Tendo a Administração do Parque Imobiliário do Estado (APIE) deixado de ter quaisquer responsabilidades sobre os edifícios como prédios de habitação, o Governo aprovou uma lei que autoriza a criação das comissões de moradores.
Entretanto, segundo Felisberto Assimulungos, do Gabinete de Estruturação e Registo de Condomínios (GERC) em Nampula, o facto de a lei que regula o funcionamento dos condomínios não prever qualquer penalização aos infractores coloca igualmente as comissões de moradores numa incapacidade absoluta ante os desmandos.

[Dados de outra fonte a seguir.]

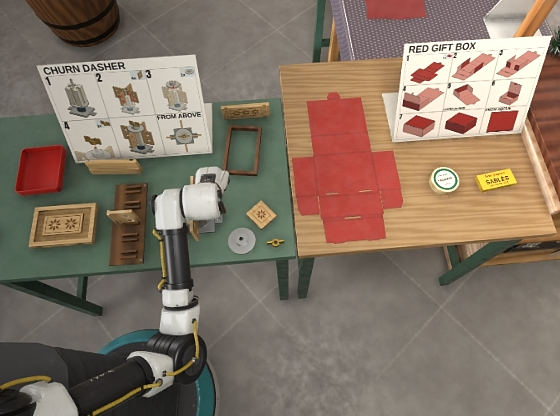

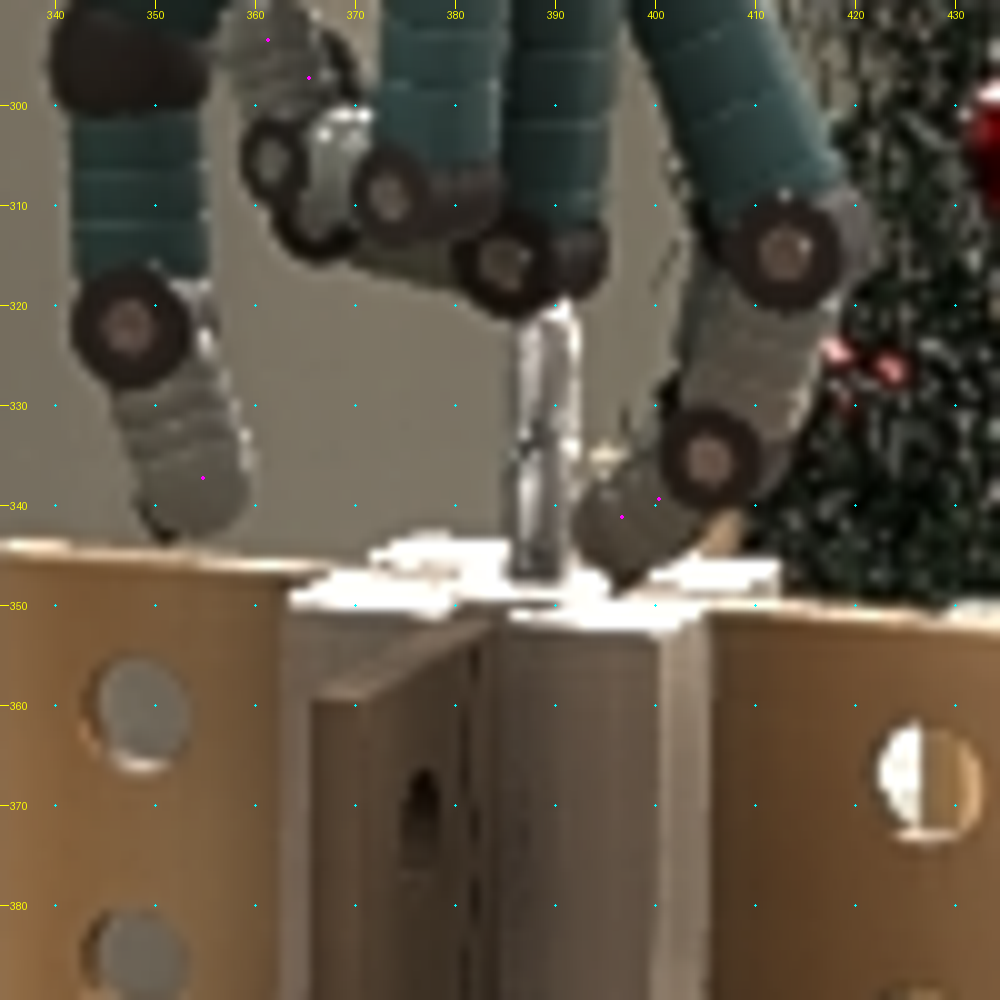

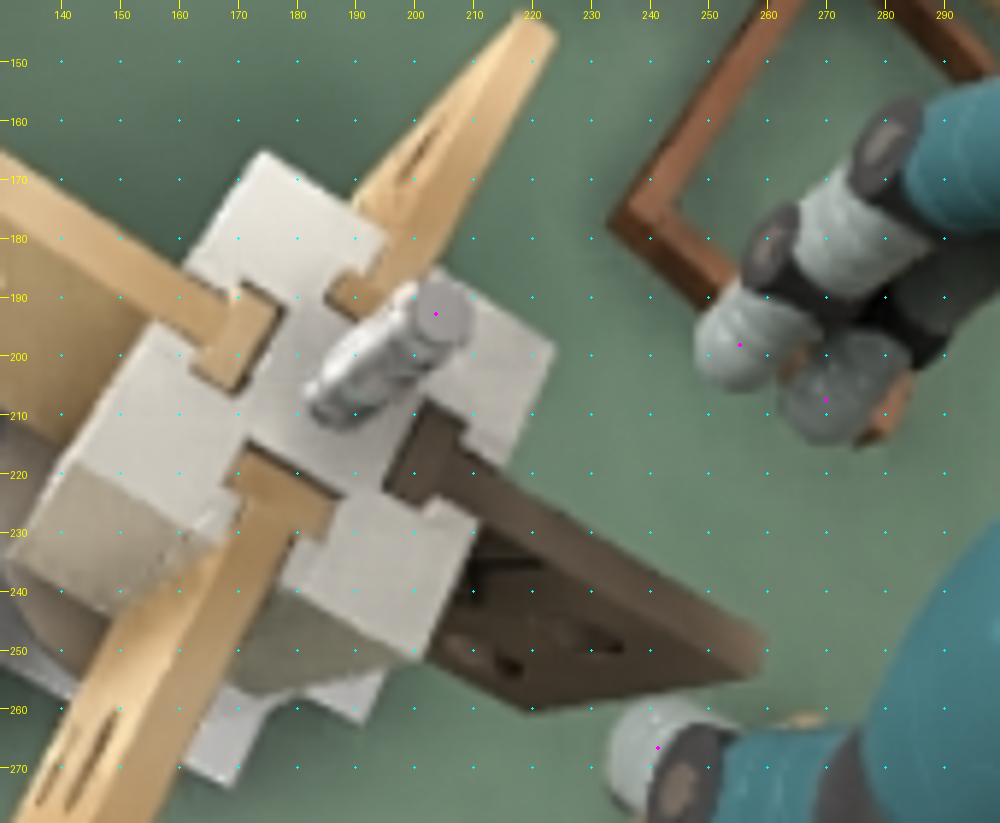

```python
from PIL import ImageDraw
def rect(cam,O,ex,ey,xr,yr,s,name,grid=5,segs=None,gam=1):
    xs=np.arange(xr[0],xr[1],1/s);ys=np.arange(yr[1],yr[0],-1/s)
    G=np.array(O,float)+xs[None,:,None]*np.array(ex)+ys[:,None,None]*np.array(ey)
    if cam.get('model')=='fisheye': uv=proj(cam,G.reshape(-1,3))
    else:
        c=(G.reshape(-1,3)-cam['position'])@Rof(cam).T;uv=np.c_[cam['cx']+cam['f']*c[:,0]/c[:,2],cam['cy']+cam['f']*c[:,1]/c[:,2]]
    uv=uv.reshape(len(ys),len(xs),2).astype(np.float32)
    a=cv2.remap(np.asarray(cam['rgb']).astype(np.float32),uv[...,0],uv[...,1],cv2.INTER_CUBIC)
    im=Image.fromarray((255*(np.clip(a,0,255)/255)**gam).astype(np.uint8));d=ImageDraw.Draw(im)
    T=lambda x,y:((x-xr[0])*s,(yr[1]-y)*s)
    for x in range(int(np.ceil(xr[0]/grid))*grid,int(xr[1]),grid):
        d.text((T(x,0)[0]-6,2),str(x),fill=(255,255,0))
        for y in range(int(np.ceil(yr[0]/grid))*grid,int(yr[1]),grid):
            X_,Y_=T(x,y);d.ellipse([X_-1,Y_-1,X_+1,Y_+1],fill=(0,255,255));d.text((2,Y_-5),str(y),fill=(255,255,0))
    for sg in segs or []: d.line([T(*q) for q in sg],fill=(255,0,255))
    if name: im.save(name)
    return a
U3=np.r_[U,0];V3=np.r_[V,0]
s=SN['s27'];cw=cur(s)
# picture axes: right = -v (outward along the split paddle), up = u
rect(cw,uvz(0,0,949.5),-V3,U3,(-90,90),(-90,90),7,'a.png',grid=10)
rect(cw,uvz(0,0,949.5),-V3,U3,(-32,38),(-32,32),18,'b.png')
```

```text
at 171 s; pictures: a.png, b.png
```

Trata-se de uma “imperfeição” da lei que o próprio Governo já constatou, o que levou, segundo Assimulungos, o Ministério das Obras Públicas e Habitação (MOPH) a promover ao nível das províncias encontros de recolha de opiniões com vista à sua revisão.
Pretende-se com todo este processo adequar a lei à realidade específica do país com vista a fazer com que a má gestão de alguns prédios não só deixe de constituir pomo de mau relacionamento entre moradores, como também coloque em causa a vida daquelas infra-estruturas.

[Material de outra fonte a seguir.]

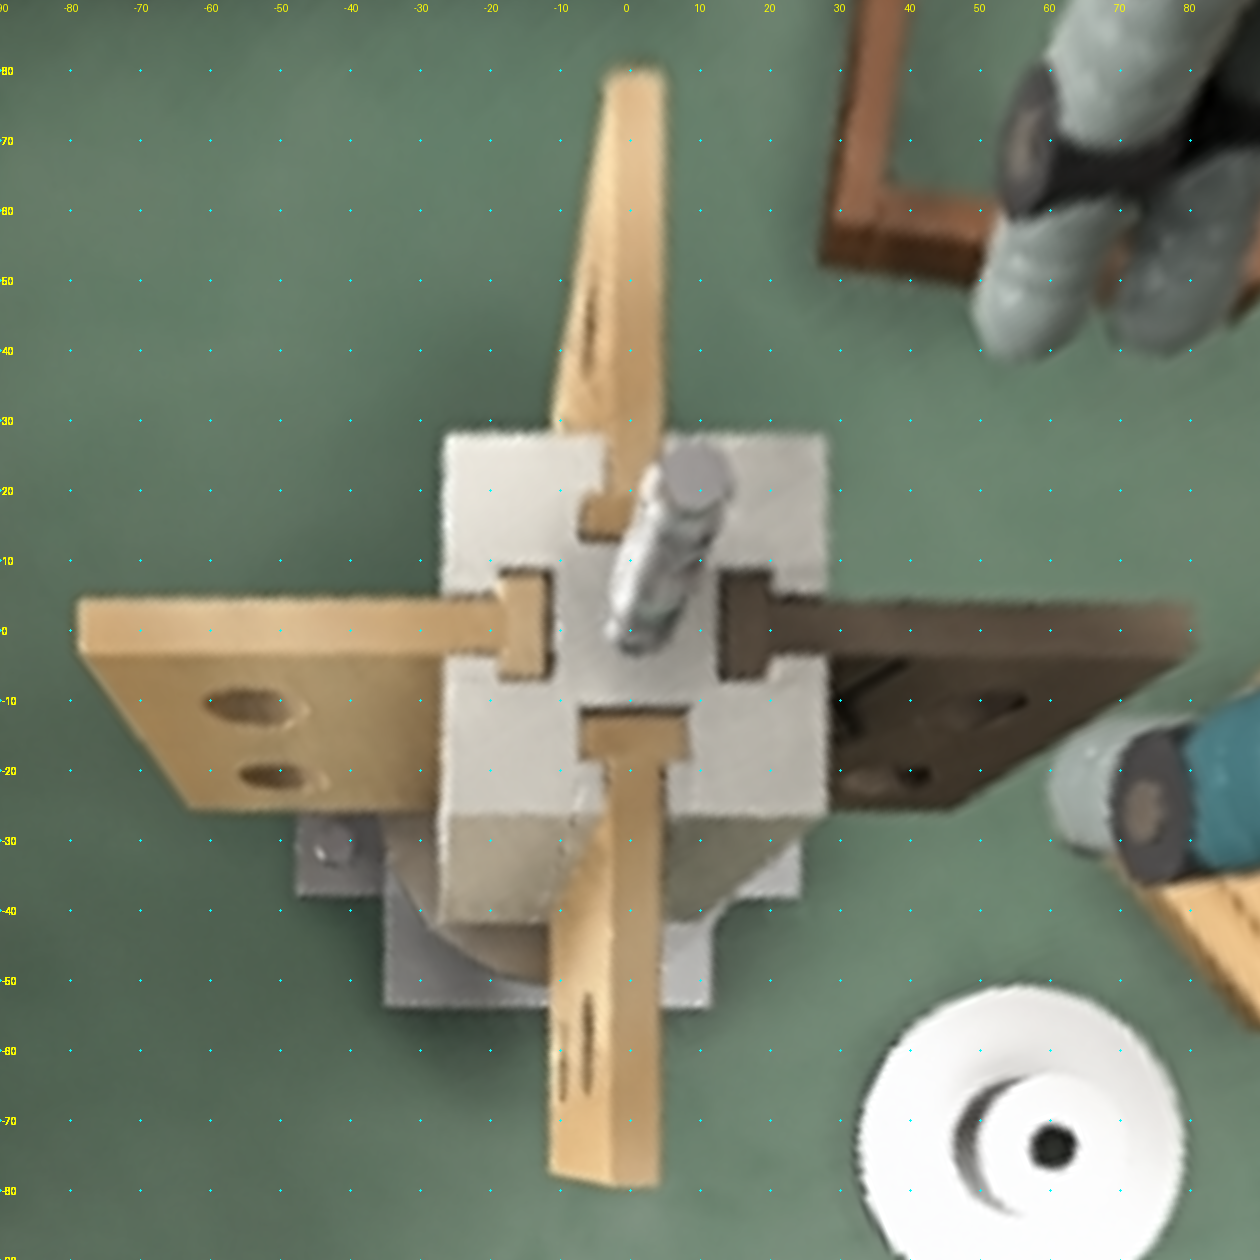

Aliás, o facto de a maioria das habitações do país que outrora pertenceram ao Estado estarem alienadas não isenta o Estado da responsabilidade pelo património edificado.
Para o caso específico de Nampula, segundo Assimulungos, o tipo de infra-estruturas que são construídas ilegalmente na maior parte dos espaços comuns dos prédios de habitação existentes nas cidades de Nampula, Nacala-Porto e Ilha de Moçambique, tem sido dependências e barracas para o exercício de diversas actividades comerciais.

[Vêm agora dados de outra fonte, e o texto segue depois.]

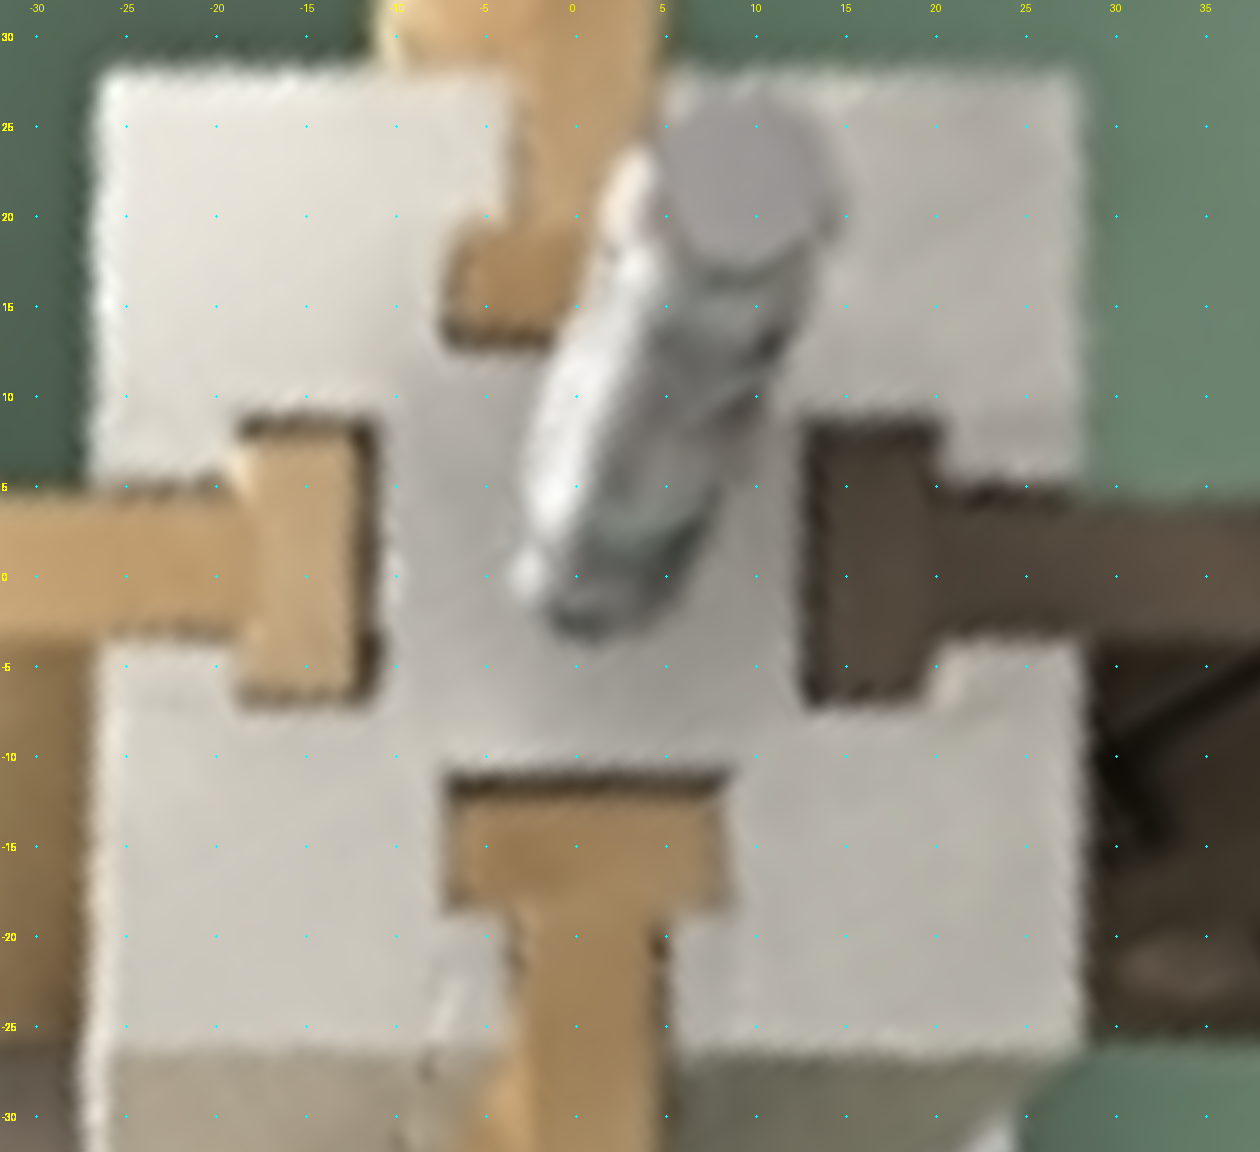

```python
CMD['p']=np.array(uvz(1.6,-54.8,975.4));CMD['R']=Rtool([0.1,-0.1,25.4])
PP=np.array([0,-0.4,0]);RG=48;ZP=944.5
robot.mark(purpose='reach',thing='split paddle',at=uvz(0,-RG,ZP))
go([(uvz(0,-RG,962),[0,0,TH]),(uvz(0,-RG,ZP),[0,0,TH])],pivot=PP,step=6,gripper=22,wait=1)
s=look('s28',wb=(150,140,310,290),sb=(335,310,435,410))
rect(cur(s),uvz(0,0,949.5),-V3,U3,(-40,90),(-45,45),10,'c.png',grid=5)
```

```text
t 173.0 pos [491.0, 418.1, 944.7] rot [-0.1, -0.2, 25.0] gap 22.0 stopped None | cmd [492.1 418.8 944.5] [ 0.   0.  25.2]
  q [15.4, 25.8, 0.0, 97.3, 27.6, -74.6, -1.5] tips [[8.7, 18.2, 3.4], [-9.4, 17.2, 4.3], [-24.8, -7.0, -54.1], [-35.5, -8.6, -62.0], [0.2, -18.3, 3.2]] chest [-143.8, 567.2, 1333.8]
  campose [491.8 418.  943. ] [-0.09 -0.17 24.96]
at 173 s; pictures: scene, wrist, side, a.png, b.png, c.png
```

Estes desmandos, segundo a fonte, são nalgumas vezes derivados da desarticulação institucional entre o GERC e os Serviços de Urbanização do Conselho Municipal da Cidade de Nampula.
Segundo ele, a Direcção de Urbanização antes de autorizar a realização de qualquer tipo de obra em prédios de habitação devia solicitar o parecer do GERC porque, afinal, nós é que conhecemos o historial de cada fracção habitacional” – queixou-se Assimulungos.